Transmite a sensação de decaimento e incerteza a cada capítulo e demonstra parte da sensação humana e experiência histórica de viver uma crise. Um momento de transformação que não nos situa nem no ponto A, nem no B; e as representações de mundo “transmorfas” dela derivadas.Personagens que revelam a experiência de loucura e dissociação como comuns dos momentos de ruptura histórica. Pode ser considerada genial, um gênio de seu contexto, com certeza. Mas a experiência de leitura em si, hoje, me pareceu um pouco simplista, concisa, ou mesmo repetitiva, na concretização das vidas dos personagens; apesar da premissa que tanto engloba e deseja representar.
Como fui desprezar o escritor paraibano em minha juventude? Ler FOGO MORTO agora é tentar recuperar o texto espetacular de José Lins do Rego em sua plenitude. Um pedaço de Brasil através de 3 personagens distintos (o seleiro José Amaro, o dono de engenho Lula de Holanda e o Capitão Vitorino, um defensor dos excluídos e injustiçados e, ao mesmo tempo, boca suja descarado que destrata mulher e negro, ou seja, um personagem ambíguo apaixonante), com histórias marcantes que se cruzam, com pouca ou total importância dentro das outras. Um mega romance, sem mais palavras para exaltá-lo. Uau...

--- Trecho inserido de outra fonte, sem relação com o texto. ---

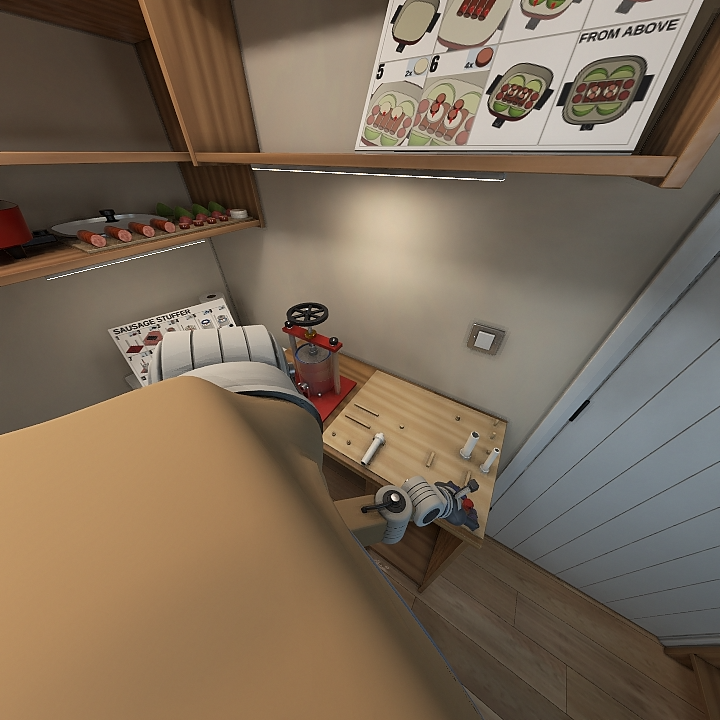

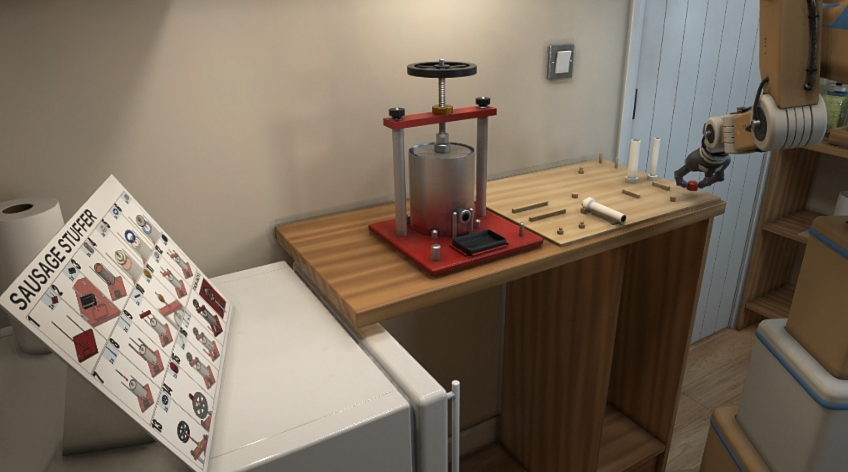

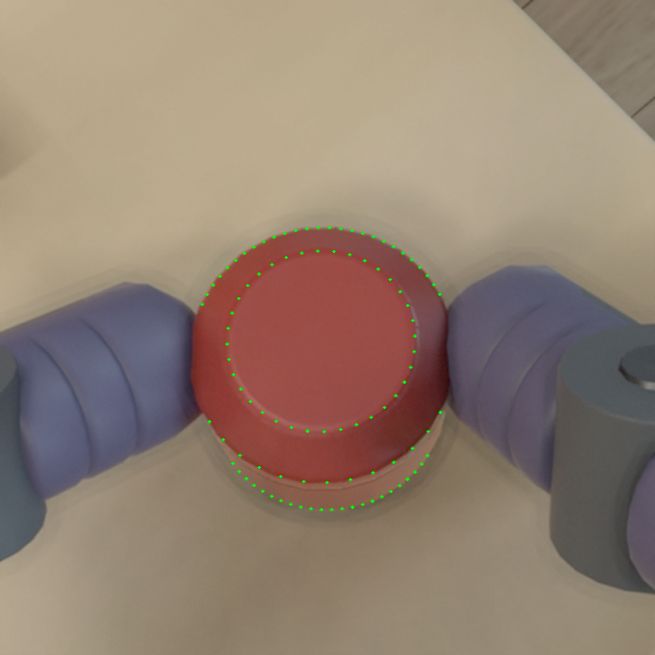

Regionalista, realista, focado nas misérias de nordestinos pobres que enfrentam não somente as dificuldades do clima árido e da seca, mas, principalmente, os mandos e desmandos dos senhores de terra, encontrando refúgio, muitas vezes, na violência do cangaço. Tem um forte tom racista em alguns momentos, mas é uma boa leitura.
3.5⭐️ Aborda a vida da região canavieira na Paraíba após o fim da escravidão. Interessante. Mestre Amaro, Vitorino, Coronel Lula, Passarinho são personagens marcantes e que são universais e regionais ao mesmo tempo. Apenas a forma que foi escrita a história não me impressionou, às vezes achei elaborada demais e não refletia exatamente a pobreza e simplicidade dos lugares.
Incapaz de escrever uma resenha que seja digna desta preciosidade literária, deixo meu apelo para quem quer que me esteja lendo agora: Leia e seja arrebatado(a) pela genialidade de José Lins do Rego, habilidoso escritor e pintor da realidade brasileira de tempos passados.
Meu primeiro encontro com Lins do Rego e devo dizer que gostei muito de sua escrita, é de uma linguagem e narração boa. Além disso, o livro captou a essência da época e região retratada com riqueza de detalhes e costumes.
Como esse livro é bom! Não dava muita coisa por ele, mas, à medida que lia, ia deixando me envolver pela história e pelos personagens, percebendo toda a riqueza e a força da construção narrativa. Um grande livro.
Que tipo de força resiste no vácuo da monarquia brasileira? Em Fogo Morto ninguém sabe direito e todo mundo tenta abrir a própria picada se apegando a um senso próprio de relevância. É dolorido e me mostrou um tipo de violência educada, de algoz camarada, que morde sem ladrar.